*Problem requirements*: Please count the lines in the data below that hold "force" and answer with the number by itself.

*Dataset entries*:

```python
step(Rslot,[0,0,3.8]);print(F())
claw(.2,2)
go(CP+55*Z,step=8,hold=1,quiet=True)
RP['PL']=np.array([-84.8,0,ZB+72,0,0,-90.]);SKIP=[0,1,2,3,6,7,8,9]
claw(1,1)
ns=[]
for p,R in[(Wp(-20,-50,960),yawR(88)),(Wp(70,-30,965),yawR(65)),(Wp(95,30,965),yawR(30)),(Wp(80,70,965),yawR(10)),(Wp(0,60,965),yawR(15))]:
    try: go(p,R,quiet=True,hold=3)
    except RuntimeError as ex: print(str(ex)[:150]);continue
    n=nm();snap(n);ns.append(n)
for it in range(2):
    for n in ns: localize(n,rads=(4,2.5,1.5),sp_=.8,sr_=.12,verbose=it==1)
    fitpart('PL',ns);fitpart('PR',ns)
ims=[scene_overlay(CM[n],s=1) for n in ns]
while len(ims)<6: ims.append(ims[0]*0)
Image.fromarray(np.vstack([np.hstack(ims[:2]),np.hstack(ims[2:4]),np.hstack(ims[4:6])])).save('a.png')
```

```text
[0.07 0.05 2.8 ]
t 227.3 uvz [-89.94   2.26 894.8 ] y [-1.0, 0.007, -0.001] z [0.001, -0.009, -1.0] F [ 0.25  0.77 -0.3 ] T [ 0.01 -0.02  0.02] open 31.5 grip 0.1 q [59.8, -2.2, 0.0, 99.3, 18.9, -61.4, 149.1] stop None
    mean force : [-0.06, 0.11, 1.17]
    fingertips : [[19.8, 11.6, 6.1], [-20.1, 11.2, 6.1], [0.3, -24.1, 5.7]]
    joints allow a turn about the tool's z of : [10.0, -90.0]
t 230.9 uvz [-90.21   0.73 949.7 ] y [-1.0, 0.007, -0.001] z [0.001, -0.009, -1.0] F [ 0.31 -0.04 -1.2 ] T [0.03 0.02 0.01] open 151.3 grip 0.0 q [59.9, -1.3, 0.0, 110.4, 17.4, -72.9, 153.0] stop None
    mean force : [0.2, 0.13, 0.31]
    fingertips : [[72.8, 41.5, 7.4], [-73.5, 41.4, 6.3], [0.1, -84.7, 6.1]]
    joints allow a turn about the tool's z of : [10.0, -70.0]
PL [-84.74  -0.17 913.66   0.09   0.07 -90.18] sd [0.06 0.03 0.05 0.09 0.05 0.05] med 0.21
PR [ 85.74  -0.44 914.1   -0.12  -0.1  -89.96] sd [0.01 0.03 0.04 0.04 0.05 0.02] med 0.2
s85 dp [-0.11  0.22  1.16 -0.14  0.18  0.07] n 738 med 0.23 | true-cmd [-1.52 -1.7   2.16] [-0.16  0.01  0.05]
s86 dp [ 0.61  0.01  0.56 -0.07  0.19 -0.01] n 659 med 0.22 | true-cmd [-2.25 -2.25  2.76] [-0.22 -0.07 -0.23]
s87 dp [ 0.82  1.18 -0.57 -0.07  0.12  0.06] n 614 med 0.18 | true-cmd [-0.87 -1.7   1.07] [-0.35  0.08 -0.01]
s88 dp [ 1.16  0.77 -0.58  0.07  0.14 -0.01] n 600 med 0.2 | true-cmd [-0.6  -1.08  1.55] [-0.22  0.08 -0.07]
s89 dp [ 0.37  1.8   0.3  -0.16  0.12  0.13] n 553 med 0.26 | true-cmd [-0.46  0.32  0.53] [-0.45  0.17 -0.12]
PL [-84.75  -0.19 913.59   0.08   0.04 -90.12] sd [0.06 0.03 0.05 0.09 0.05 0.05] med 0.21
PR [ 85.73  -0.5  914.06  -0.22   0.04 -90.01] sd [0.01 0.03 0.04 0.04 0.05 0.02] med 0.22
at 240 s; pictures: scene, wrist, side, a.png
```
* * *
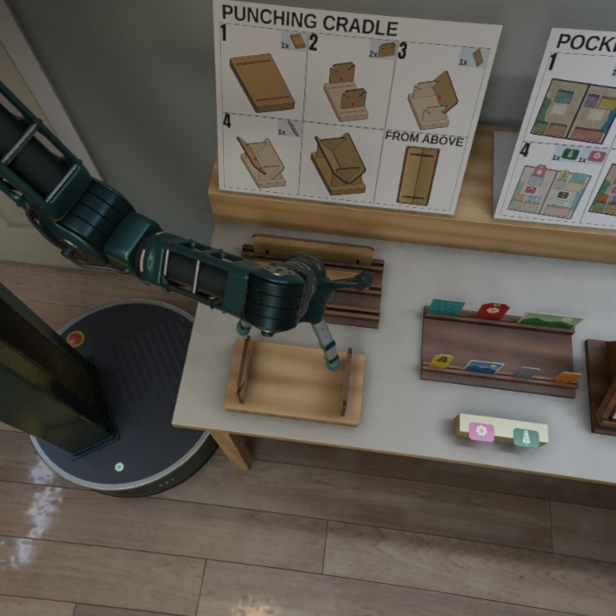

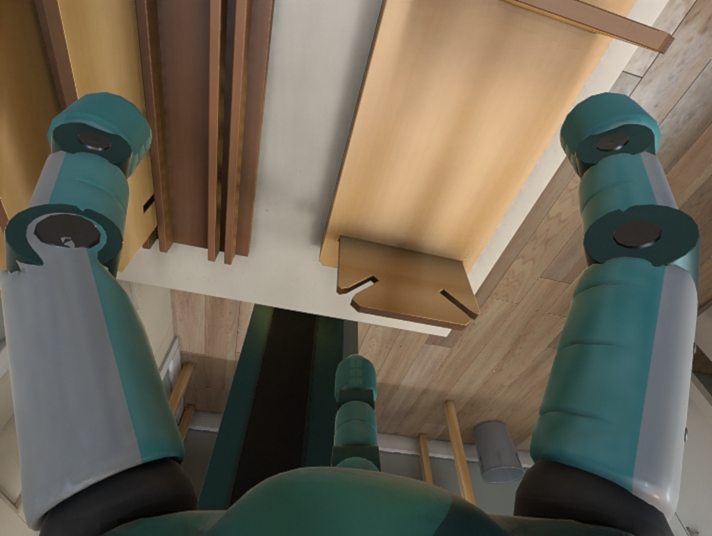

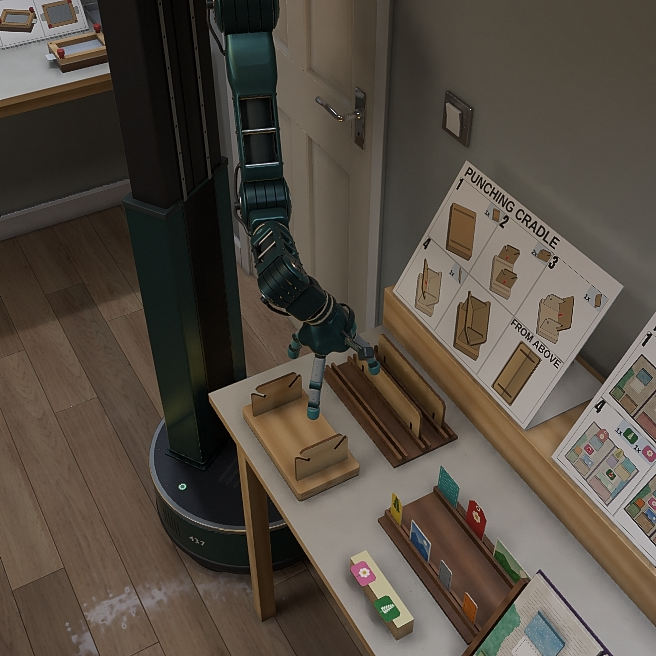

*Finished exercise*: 2